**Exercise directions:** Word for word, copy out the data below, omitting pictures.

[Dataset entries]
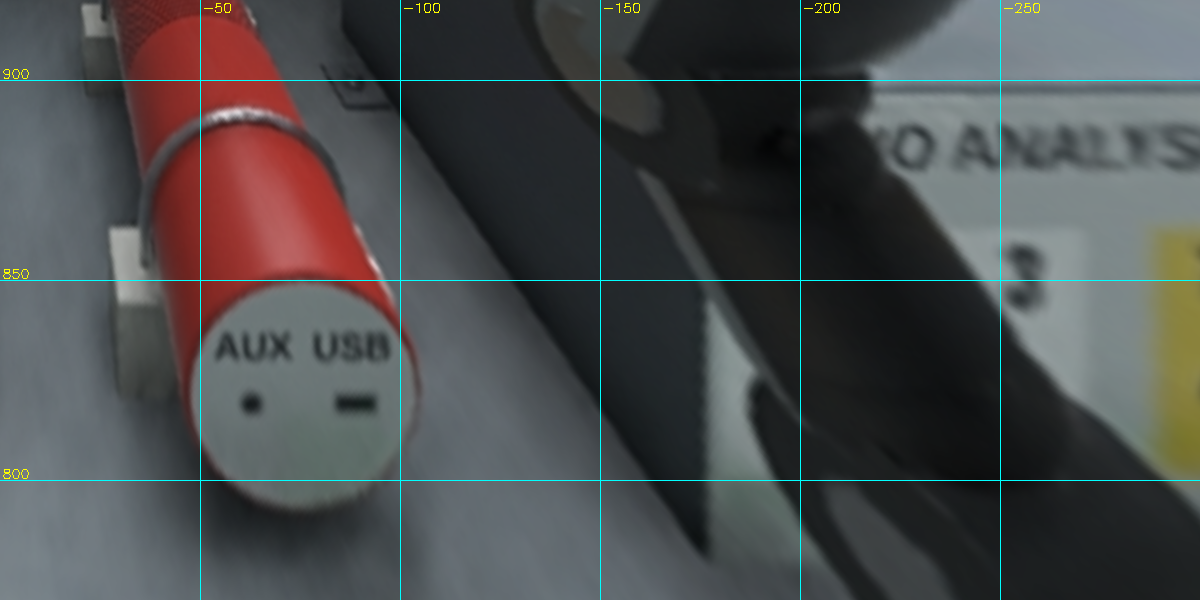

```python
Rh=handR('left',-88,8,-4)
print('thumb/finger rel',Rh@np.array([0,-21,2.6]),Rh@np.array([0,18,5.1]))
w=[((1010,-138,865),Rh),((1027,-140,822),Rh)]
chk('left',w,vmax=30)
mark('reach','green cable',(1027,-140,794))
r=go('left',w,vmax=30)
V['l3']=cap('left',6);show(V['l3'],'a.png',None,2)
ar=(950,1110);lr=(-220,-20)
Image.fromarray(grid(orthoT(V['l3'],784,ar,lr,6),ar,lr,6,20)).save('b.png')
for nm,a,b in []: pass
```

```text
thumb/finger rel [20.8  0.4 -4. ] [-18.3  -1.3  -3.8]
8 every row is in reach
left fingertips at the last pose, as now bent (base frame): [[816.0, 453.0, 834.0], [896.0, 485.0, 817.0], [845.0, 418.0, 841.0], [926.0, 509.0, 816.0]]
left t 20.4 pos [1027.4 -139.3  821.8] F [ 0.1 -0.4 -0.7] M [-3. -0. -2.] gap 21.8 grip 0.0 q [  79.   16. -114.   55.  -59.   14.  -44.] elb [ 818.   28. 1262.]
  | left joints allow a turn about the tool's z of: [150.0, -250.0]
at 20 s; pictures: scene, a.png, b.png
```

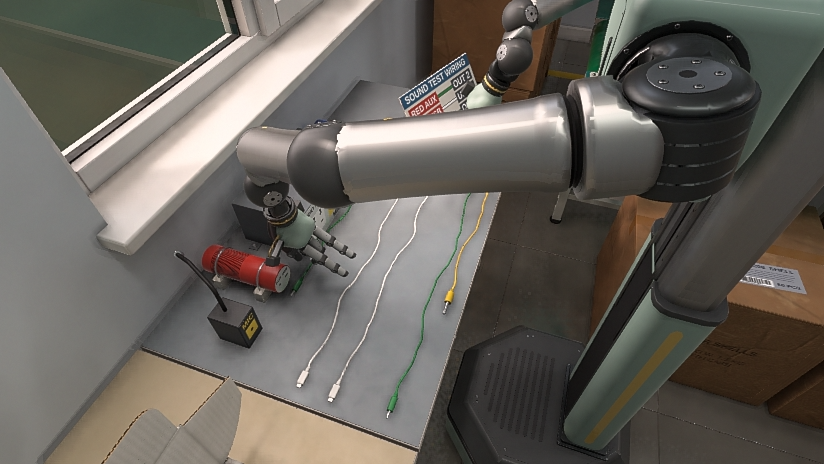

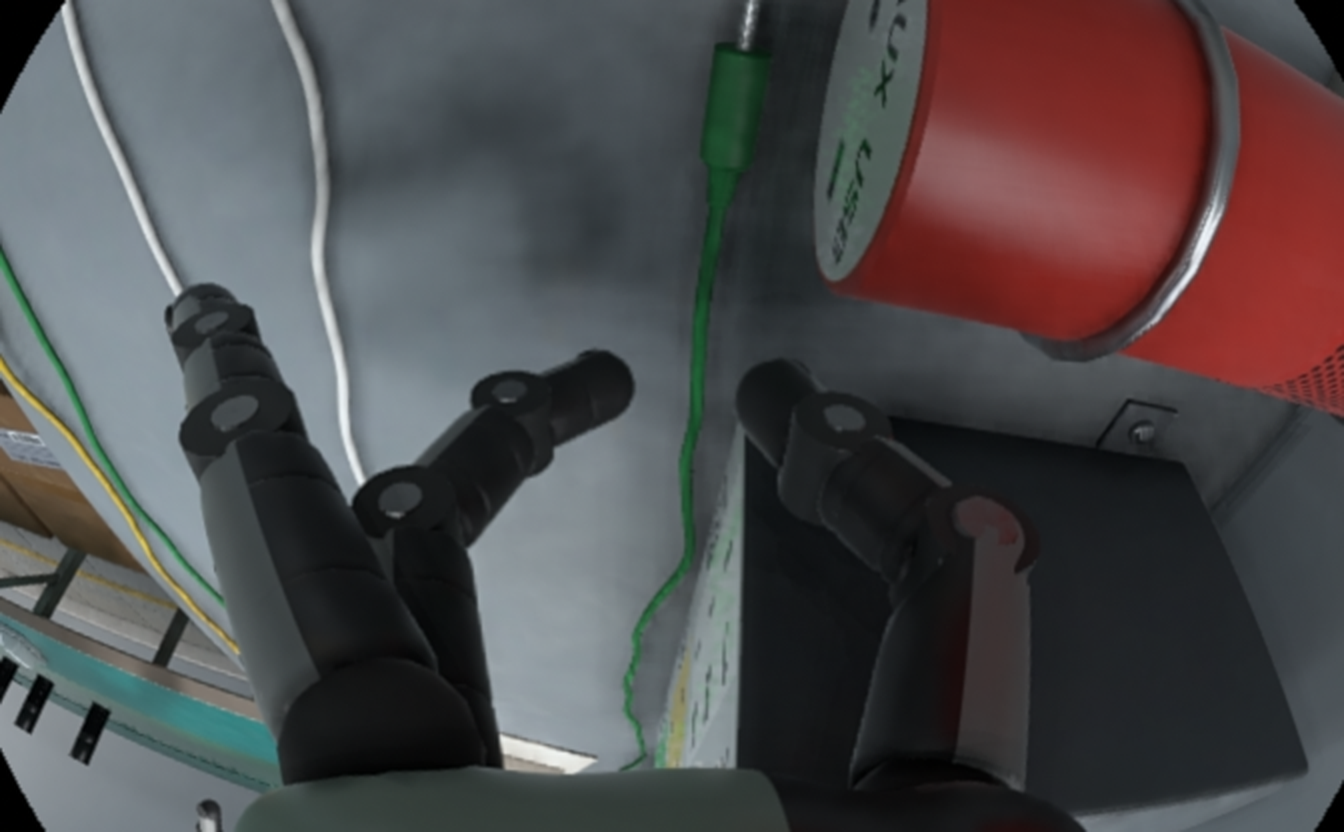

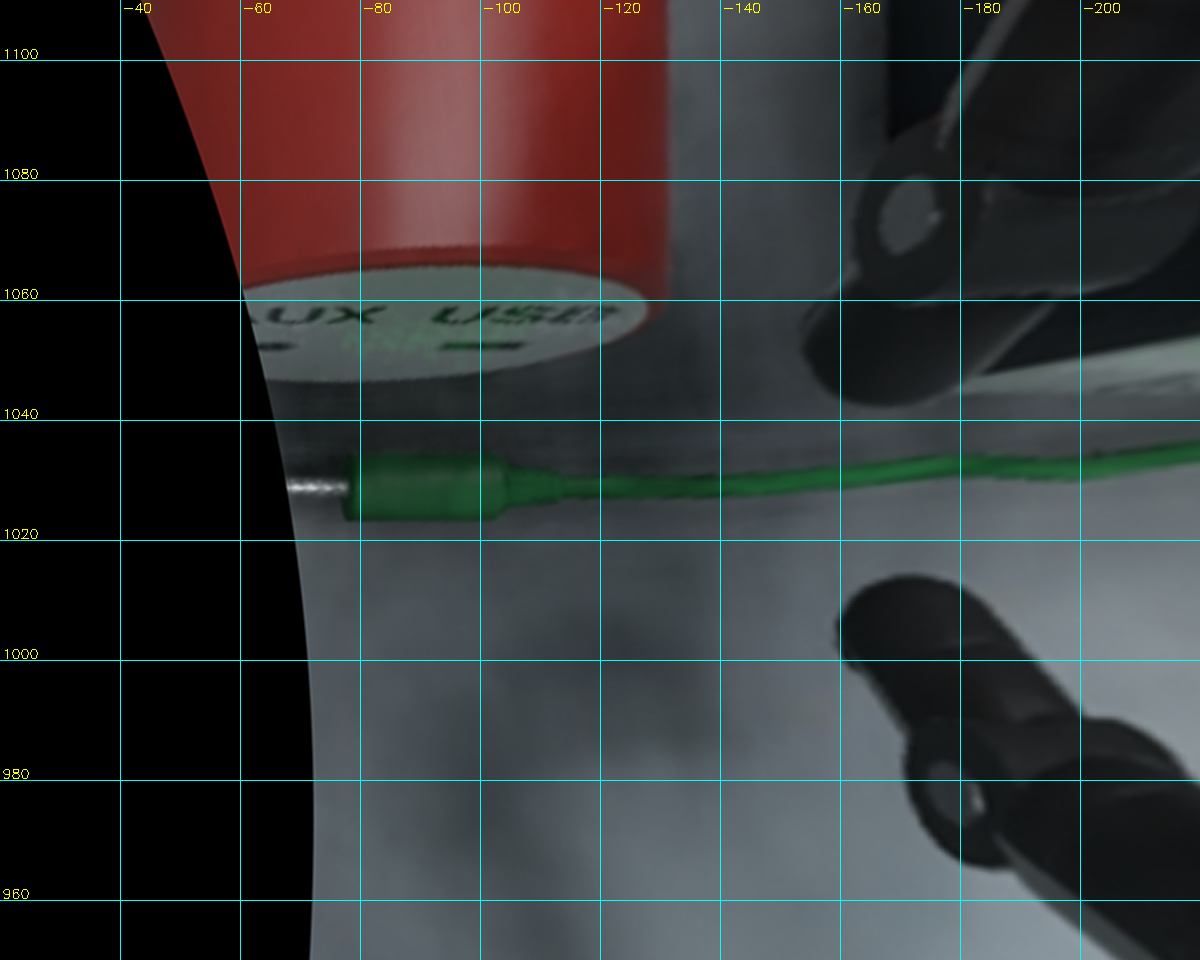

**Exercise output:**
```python
Rh=handR('left',-88,8,-4)
print('thumb/finger rel',Rh@np.array([0,-21,2.6]),Rh@np.array([0,18,5.1]))
w=[((1010,-138,865),Rh),((1027,-140,822),Rh)]
chk('left',w,vmax=30)
mark('reach','green cable',(1027,-140,794))
r=go('left',w,vmax=30)
V['l3']=cap('left',6);show(V['l3'],'a.png',None,2)
ar=(950,1110);lr=(-220,-20)
Image.fromarray(grid(orthoT(V['l3'],784,ar,lr,6),ar,lr,6,20)).save('b.png')
for nm,a,b in []: pass
```

```text
thumb/finger rel [20.8  0.4 -4. ] [-18.3  -1.3  -3.8]
8 every row is in reach
left fingertips at the last pose, as now bent (base frame): [[816.0, 453.0, 834.0], [896.0, 485.0, 817.0], [845.0, 418.0, 841.0], [926.0, 509.0, 816.0]]
left t 20.4 pos [1027.4 -139.3  821.8] F [ 0.1 -0.4 -0.7] M [-3. -0. -2.] gap 21.8 grip 0.0 q [  79.   16. -114.   55.  -59.   14.  -44.] elb [ 818.   28. 1262.]
  | left joints allow a turn about the tool's z of: [150.0, -250.0]
at 20 s; pictures: scene, a.png, b.png
```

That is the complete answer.